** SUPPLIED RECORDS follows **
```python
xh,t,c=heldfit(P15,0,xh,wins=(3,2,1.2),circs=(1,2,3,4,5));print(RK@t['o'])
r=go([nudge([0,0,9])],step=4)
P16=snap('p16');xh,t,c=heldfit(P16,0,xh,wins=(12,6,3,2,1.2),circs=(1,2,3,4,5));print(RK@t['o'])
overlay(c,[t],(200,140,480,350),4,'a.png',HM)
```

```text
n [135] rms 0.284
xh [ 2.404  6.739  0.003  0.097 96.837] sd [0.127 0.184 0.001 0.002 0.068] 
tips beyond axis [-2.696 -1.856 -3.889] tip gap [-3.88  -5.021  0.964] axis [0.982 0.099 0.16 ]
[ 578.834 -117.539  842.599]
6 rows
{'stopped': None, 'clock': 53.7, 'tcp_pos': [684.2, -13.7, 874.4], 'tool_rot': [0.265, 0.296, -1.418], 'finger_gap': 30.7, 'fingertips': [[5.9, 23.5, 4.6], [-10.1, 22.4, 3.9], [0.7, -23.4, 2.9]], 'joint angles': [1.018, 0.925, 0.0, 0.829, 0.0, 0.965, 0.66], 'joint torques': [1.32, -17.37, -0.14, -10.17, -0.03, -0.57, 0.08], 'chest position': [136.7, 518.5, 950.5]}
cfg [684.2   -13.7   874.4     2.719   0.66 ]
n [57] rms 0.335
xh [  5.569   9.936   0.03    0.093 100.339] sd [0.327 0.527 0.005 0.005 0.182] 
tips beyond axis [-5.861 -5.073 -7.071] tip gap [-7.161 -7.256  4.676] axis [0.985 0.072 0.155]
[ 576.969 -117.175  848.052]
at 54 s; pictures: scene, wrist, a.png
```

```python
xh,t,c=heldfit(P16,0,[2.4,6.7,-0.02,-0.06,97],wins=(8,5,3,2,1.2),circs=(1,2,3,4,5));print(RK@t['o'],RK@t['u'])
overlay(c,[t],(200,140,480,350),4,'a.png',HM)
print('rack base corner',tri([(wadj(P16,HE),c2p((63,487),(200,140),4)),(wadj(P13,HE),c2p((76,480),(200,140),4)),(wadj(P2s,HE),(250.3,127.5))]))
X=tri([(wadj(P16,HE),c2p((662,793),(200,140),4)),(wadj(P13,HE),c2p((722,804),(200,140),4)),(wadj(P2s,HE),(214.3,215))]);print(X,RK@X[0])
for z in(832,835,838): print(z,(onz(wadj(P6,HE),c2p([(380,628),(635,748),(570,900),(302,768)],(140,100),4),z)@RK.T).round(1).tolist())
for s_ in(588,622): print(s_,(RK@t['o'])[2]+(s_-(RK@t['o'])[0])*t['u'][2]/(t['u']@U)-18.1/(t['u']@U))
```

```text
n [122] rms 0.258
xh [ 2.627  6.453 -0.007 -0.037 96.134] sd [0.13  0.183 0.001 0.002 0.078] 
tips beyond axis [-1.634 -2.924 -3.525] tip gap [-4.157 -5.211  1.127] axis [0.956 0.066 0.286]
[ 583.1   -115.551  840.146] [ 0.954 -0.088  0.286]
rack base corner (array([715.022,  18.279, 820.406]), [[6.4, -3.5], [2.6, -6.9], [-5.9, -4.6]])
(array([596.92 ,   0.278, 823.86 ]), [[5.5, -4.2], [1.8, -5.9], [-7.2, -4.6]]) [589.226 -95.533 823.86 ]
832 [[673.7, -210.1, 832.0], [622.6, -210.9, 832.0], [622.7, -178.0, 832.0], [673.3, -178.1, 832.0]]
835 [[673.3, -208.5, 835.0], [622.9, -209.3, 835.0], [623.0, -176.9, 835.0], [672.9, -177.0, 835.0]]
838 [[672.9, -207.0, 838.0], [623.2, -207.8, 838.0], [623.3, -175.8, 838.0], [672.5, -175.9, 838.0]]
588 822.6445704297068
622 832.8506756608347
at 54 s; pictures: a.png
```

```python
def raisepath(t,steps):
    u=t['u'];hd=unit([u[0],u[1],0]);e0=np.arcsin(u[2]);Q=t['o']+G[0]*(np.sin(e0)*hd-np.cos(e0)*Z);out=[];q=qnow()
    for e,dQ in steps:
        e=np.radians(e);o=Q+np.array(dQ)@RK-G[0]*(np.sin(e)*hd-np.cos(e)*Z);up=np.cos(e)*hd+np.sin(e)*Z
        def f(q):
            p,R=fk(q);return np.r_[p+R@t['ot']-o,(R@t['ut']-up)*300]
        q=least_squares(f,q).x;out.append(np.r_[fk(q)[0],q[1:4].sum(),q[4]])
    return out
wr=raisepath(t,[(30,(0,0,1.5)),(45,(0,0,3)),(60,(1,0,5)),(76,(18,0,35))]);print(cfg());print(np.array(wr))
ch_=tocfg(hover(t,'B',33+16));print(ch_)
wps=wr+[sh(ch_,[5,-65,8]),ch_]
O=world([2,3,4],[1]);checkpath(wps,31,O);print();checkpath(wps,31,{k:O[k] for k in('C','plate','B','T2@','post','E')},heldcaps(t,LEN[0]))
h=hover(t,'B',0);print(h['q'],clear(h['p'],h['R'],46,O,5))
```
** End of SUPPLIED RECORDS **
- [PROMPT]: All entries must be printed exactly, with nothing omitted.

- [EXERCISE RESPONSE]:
```python
xh,t,c=heldfit(P15,0,xh,wins=(3,2,1.2),circs=(1,2,3,4,5));print(RK@t['o'])
r=go([nudge([0,0,9])],step=4)
P16=snap('p16');xh,t,c=heldfit(P16,0,xh,wins=(12,6,3,2,1.2),circs=(1,2,3,4,5));print(RK@t['o'])
overlay(c,[t],(200,140,480,350),4,'a.png',HM)
```

```text
n [135] rms 0.284
xh [ 2.404  6.739  0.003  0.097 96.837] sd [0.127 0.184 0.001 0.002 0.068] 
tips beyond axis [-2.696 -1.856 -3.889] tip gap [-3.88  -5.021  0.964] axis [0.982 0.099 0.16 ]
[ 578.834 -117.539  842.599]
6 rows
{'stopped': None, 'clock': 53.7, 'tcp_pos': [684.2, -13.7, 874.4], 'tool_rot': [0.265, 0.296, -1.418], 'finger_gap': 30.7, 'fingertips': [[5.9, 23.5, 4.6], [-10.1, 22.4, 3.9], [0.7, -23.4, 2.9]], 'joint angles': [1.018, 0.925, 0.0, 0.829, 0.0, 0.965, 0.66], 'joint torques': [1.32, -17.37, -0.14, -10.17, -0.03, -0.57, 0.08], 'chest position': [136.7, 518.5, 950.5]}
cfg [684.2   -13.7   874.4     2.719   0.66 ]
n [57] rms 0.335
xh [  5.569   9.936   0.03    0.093 100.339] sd [0.327 0.527 0.005 0.005 0.182] 
tips beyond axis [-5.861 -5.073 -7.071] tip gap [-7.161 -7.256  4.676] axis [0.985 0.072 0.155]
[ 576.969 -117.175  848.052]
at 54 s; pictures: scene, wrist, a.png
```

```python
xh,t,c=heldfit(P16,0,[2.4,6.7,-0.02,-0.06,97],wins=(8,5,3,2,1.2),circs=(1,2,3,4,5));print(RK@t['o'],RK@t['u'])
overlay(c,[t],(200,140,480,350),4,'a.png',HM)
print('rack base corner',tri([(wadj(P16,HE),c2p((63,487),(200,140),4)),(wadj(P13,HE),c2p((76,480),(200,140),4)),(wadj(P2s,HE),(250.3,127.5))]))
X=tri([(wadj(P16,HE),c2p((662,793),(200,140),4)),(wadj(P13,HE),c2p((722,804),(200,140),4)),(wadj(P2s,HE),(214.3,215))]);print(X,RK@X[0])
for z in(832,835,838): print(z,(onz(wadj(P6,HE),c2p([(380,628),(635,748),(570,900),(302,768)],(140,100),4),z)@RK.T).round(1).tolist())
for s_ in(588,622): print(s_,(RK@t['o'])[2]+(s_-(RK@t['o'])[0])*t['u'][2]/(t['u']@U)-18.1/(t['u']@U))
```

```text
n [122] rms 0.258
xh [ 2.627  6.453 -0.007 -0.037 96.134] sd [0.13  0.183 0.001 0.002 0.078] 
tips beyond axis [-1.634 -2.924 -3.525] tip gap [-4.157 -5.211  1.127] axis [0.956 0.066 0.286]
[ 583.1   -115.551  840.146] [ 0.954 -0.088  0.286]
rack base corner (array([715.022,  18.279, 820.406]), [[6.4, -3.5], [2.6, -6.9], [-5.9, -4.6]])
(array([596.92 ,   0.278, 823.86 ]), [[5.5, -4.2], [1.8, -5.9], [-7.2, -4.6]]) [589.226 -95.533 823.86 ]
832 [[673.7, -210.1, 832.0], [622.6, -210.9, 832.0], [622.7, -178.0, 832.0], [673.3, -178.1, 832.0]]
835 [[673.3, -208.5, 835.0], [622.9, -209.3, 835.0], [623.0, -176.9, 835.0], [672.9, -177.0, 835.0]]
838 [[672.9, -207.0, 838.0], [623.2, -207.8, 838.0], [623.3, -175.8, 838.0], [672.5, -175.9, 838.0]]
588 822.6445704297068
622 832.8506756608347
at 54 s; pictures: a.png
```

```python
def raisepath(t,steps):
    u=t['u'];hd=unit([u[0],u[1],0]);e0=np.arcsin(u[2]);Q=t['o']+G[0]*(np.sin(e0)*hd-np.cos(e0)*Z);out=[];q=qnow()
    for e,dQ in steps:
        e=np.radians(e);o=Q+np.array(dQ)@RK-G[0]*(np.sin(e)*hd-np.cos(e)*Z);up=np.cos(e)*hd+np.sin(e)*Z
        def f(q):
            p,R=fk(q);return np.r_[p+R@t['ot']-o,(R@t['ut']-up)*300]
        q=least_squares(f,q).x;out.append(np.r_[fk(q)[0],q[1:4].sum(),q[4]])
    return out
wr=raisepath(t,[(30,(0,0,1.5)),(45,(0,0,3)),(60,(1,0,5)),(76,(18,0,35))]);print(cfg());print(np.array(wr))
ch_=tocfg(hover(t,'B',33+16));print(ch_)
wps=wr+[sh(ch_,[5,-65,8]),ch_]
O=world([2,3,4],[1]);checkpath(wps,31,O);print();checkpath(wps,31,{k:O[k] for k in('C','plate','B','T2@','post','E')},heldcaps(t,LEN[0]))
h=hover(t,'B',0);print(h['q'],clear(h['p'],h['R'],46,O,5))
```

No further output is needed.